SOXX has delivered a much stronger one-year return than IYW, but it's also experienced a deeper recent drawdown.
IYW holds over four times as many stocks as SOXX, offering broader tech exposure.
Both ETFs feature Nvidia among their top holdings, yet SOXX is focused entirely on semiconductors while IYW spans multiple tech industries.
The iShares Semiconductor ETF (NASDAQ:SOXX) and the iShares U.S. Technology ETF (NYSEMKT:IYW) both target U.S. technology stocks.

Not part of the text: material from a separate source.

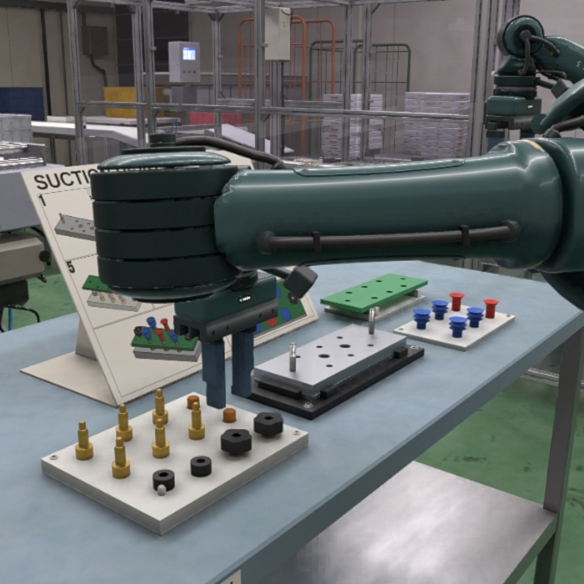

However, while SOXX zeroes in on chipmakers, IYW casts a wider net across hardware, software, and services — leading to notable differences between the two.
This comparison examines how the two funds stack up on costs, risk, performance, and other factors investors should consider when deciding where to buy.
| Metric | SOXX | IYW |
|---|---|---|
| Issuer | iShares | iShares |
| Expense ratio | 0.34% | 0.38% |
| 1-yr return (as of March 13, 2026) | 68.94% | 29.37% |
| Dividend yield | 0.49% | 0.15% |
| Beta (5Y monthly) | 1.79 | 1.28 |
| AUM | $21.7 billion | $19.4 billion |
Beta measures price volatility relative to the S&P 500; beta is calculated from five-year monthly returns. The 1-yr return represents total return over the trailing 12 months.

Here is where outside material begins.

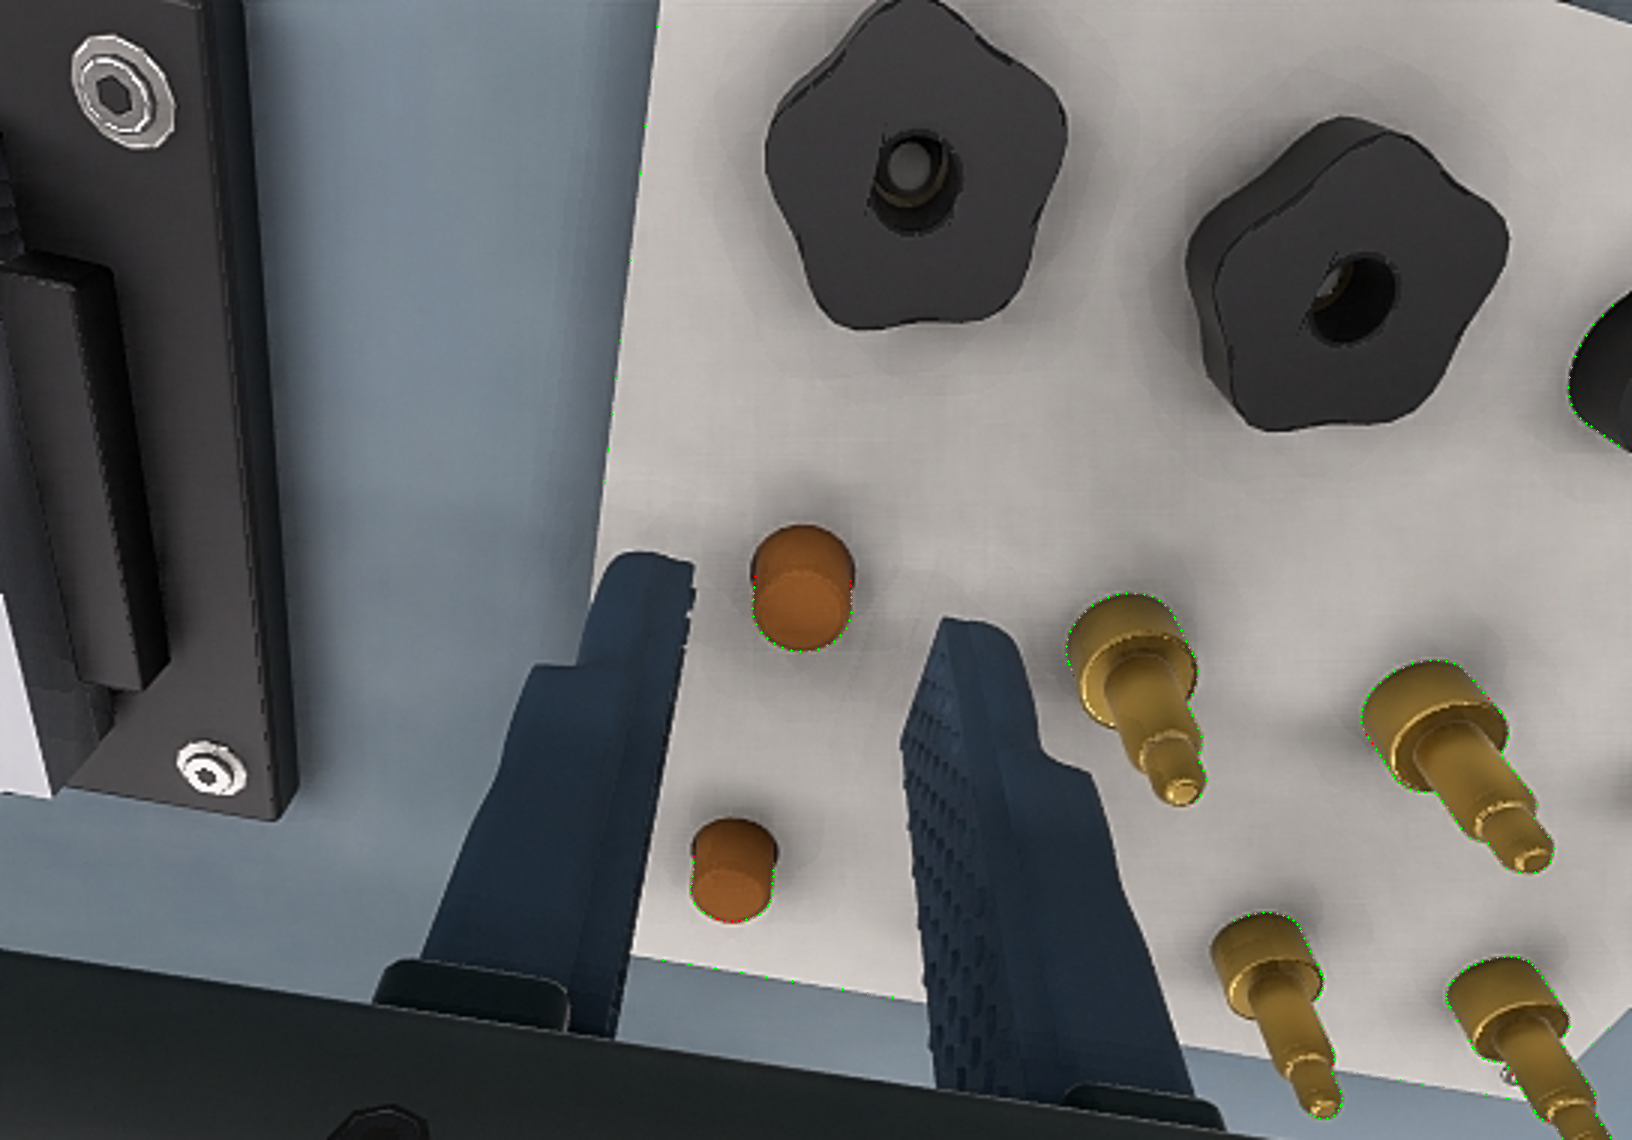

SOXX is slightly less expensive to own than IYW, thanks to a marginally lower expense ratio. It also offers a higher yield, though both payouts are modest by sector ETF standards.
| Metric | SOXX | IYW |
|---|---|---|
| Max drawdown (5 y) | -45.75% | -39.44% |
| Growth of $1,000 over 5 years | $2,465 | $2,162 |
IYW spans 140 stocks and has a long track record of over 25 years. While it is predominantly technology (making up 89% of assets), it also includes smaller slices of communication services, industrials, and consumer cyclical sectors.
The top three holdings — Nvidia, Apple, and Microsoft — make up a significant portion of assets, reflecting the dominance of mega-cap tech. This broad approach may appeal to those seeking diversified technology exposure.

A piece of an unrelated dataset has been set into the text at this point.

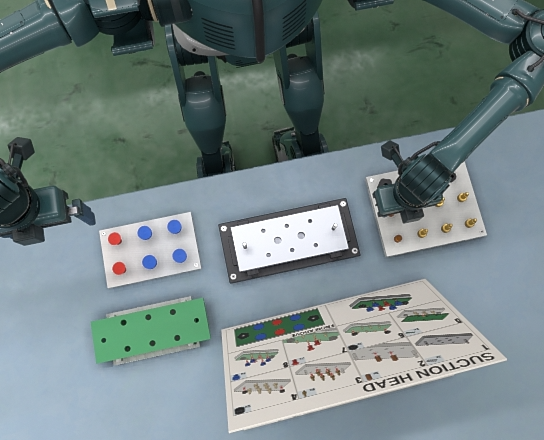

SOXX, on the other hand, is a concentrated play on U.S. semiconductor companies, with 100% of assets allocated to the technology sector. Its top holdings, including Micron Technology, Nvidia, and Applied Materials, reflect a laser focus on chips. This single-industry tilt brings higher volatility and the potential for sharp swings compared to the more diversified IYW.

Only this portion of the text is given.